17 set 2011 às 15:29

Uma lista de exigências feita pelos Beatles em 1965 para realizar um show nos Estados Unidos incluiu a recusa da banda em tocar diante de uma plateia em que brancos e negros estivessem segregados.

A lista de exigências formulada pela banda deverá ir a leilão na cidade americana de Los Angeles no próximo dia 20 de setembro e a expectativa é de que o documento alcance um um valor de até US$ 5 mil (cerca de R$ 8,6 mil).

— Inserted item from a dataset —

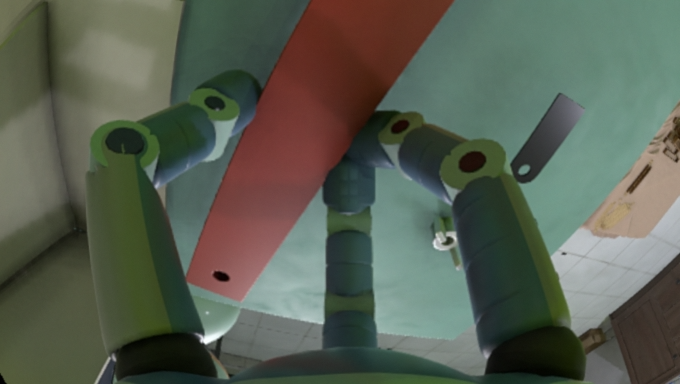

O contrato contendo as demandas do lendário grupo de Liverpool mostra que os Beatles tinham um posicionamento claro em relação à política racial discriminatória em vigor nos Estados Unidos, em um momento em que o movimento de direitos civis comandado por Martin Luther King começava a ganhar força.

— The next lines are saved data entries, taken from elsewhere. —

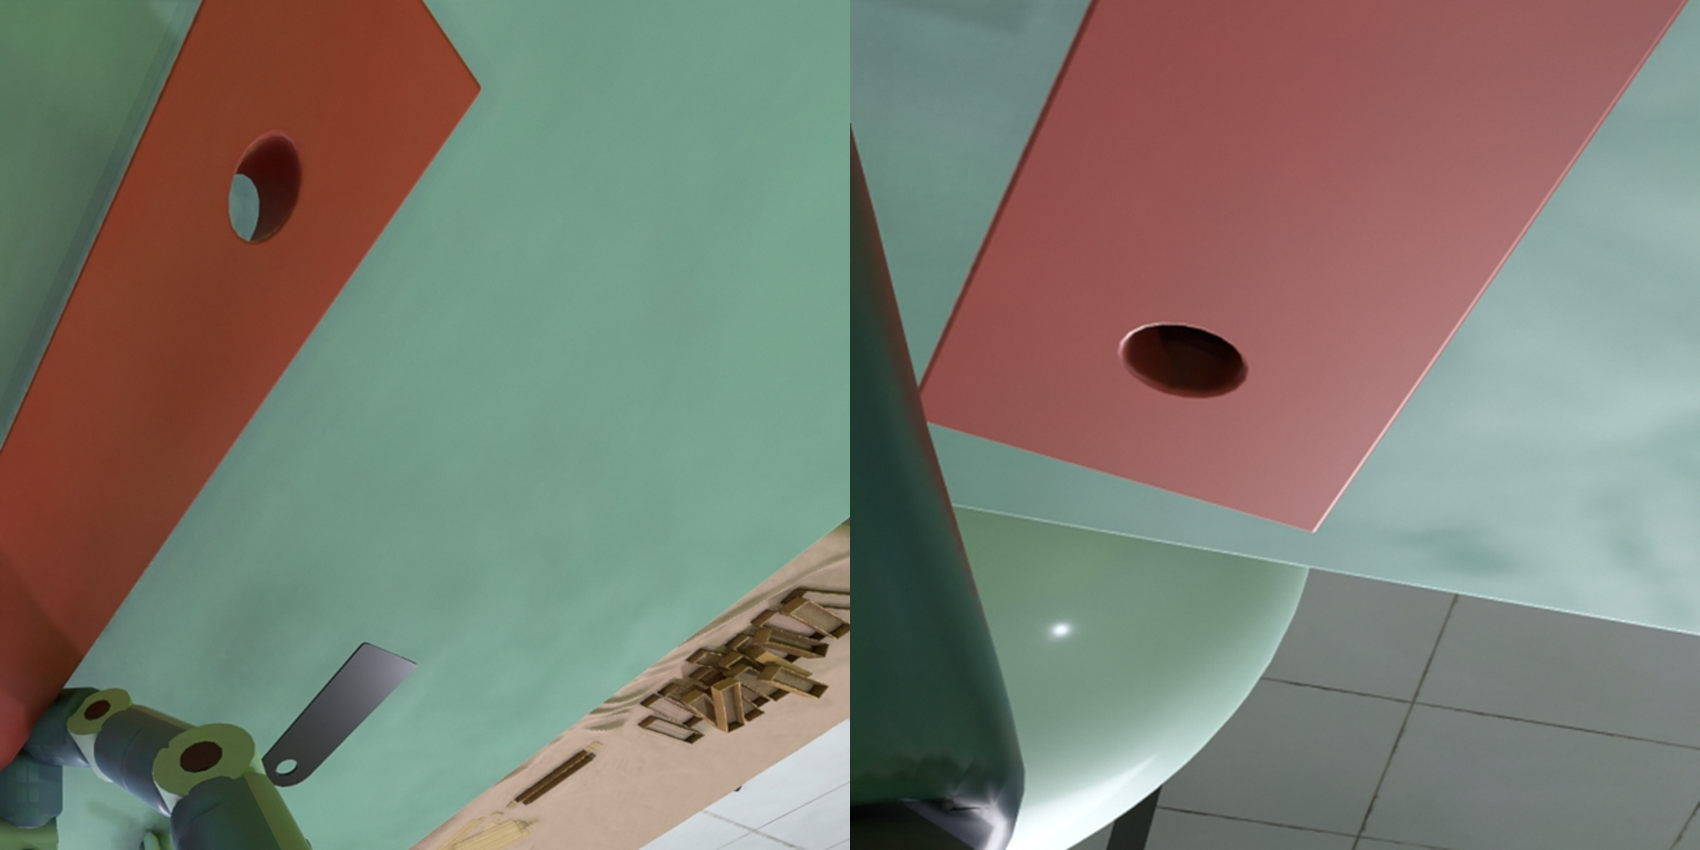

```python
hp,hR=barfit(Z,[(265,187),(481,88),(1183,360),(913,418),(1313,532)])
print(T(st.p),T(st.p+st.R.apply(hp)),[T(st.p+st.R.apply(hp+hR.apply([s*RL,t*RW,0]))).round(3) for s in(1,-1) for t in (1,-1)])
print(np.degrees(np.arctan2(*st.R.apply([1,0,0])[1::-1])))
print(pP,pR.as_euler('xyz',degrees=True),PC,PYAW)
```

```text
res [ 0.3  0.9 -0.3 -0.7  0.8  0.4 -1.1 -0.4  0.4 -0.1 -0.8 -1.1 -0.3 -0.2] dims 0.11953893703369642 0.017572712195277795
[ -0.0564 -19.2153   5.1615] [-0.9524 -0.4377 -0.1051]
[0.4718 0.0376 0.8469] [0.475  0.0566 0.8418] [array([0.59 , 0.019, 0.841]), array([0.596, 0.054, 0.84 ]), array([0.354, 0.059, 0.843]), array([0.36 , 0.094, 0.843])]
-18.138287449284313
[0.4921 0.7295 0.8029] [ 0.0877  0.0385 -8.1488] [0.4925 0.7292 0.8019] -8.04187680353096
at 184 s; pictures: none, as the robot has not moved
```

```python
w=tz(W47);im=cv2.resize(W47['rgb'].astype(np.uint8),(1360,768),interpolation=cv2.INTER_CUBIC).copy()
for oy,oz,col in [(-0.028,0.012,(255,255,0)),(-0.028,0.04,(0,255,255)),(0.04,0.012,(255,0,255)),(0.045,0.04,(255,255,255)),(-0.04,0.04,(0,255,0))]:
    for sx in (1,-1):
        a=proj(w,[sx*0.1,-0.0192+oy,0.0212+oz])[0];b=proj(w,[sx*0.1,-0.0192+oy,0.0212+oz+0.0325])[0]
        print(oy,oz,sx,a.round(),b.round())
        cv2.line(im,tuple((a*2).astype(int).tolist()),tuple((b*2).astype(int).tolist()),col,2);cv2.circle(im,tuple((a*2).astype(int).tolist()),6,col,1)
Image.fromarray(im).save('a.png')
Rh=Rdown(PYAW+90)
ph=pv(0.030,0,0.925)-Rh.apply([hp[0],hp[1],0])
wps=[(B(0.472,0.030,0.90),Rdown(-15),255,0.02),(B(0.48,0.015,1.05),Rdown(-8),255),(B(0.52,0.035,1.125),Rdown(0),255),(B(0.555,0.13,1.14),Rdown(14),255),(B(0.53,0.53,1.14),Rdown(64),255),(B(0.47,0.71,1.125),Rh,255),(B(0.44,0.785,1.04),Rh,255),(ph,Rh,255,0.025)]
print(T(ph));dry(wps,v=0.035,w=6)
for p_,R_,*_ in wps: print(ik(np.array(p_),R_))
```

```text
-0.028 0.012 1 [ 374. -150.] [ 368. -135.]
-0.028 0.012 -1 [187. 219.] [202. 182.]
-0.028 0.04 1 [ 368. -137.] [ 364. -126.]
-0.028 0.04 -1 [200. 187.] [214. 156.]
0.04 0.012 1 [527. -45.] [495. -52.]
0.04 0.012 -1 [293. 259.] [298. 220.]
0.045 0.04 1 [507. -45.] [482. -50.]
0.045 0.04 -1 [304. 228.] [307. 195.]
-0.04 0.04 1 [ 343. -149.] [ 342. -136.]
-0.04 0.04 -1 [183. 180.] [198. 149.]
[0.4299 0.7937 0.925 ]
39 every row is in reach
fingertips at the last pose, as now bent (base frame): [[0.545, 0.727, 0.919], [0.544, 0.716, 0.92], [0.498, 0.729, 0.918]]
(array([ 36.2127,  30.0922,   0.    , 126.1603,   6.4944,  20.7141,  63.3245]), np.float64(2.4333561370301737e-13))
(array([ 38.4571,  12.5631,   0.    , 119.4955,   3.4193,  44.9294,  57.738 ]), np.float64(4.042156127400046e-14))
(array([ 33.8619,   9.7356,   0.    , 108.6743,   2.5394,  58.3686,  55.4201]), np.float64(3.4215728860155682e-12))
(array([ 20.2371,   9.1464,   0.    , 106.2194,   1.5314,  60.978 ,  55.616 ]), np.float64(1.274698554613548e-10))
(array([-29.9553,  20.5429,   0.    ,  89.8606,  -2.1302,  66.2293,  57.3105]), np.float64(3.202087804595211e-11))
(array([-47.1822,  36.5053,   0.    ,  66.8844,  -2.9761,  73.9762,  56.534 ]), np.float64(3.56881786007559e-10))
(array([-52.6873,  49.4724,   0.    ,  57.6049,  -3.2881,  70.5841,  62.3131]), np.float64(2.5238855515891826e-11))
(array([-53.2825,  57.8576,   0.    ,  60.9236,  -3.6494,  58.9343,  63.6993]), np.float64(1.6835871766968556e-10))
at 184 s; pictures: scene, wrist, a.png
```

No ano anterior, Luther King vencera o Prêmio Nobel da Paz por sua campanha pacífica de desobediência civil contra a política segregacionista ainda em vigor em boa parte dos Estados Unidos.


Humildade


O documento com as pré-condições para tocar no Cow Palace, em Daly City, no Estado americano da Califórnia, mostra ainda uma humildade que destoa das listas de exigências feitas por roqueiros atualmente.


O documento, assinado pelo empresário do grupo, Brian Epstein, diz que a banda não iria tocar diante de ''uma plateia segregada'' e solicita um camarim contendo ''quatro camas portáteis, espelhos, um isopor para para guardar gelo, uma TV portátil e toalhas limpas''.


O grupo faz ainda um prosaico pedido por ''eletricidade e água''.

As únicas exigências mais elaboradas foram pedidos de que ''150 policiais uniformizados forneçam proteção'' à banda e a solicitação de ''um palco especial para a bateria de Ringo (Starr)''.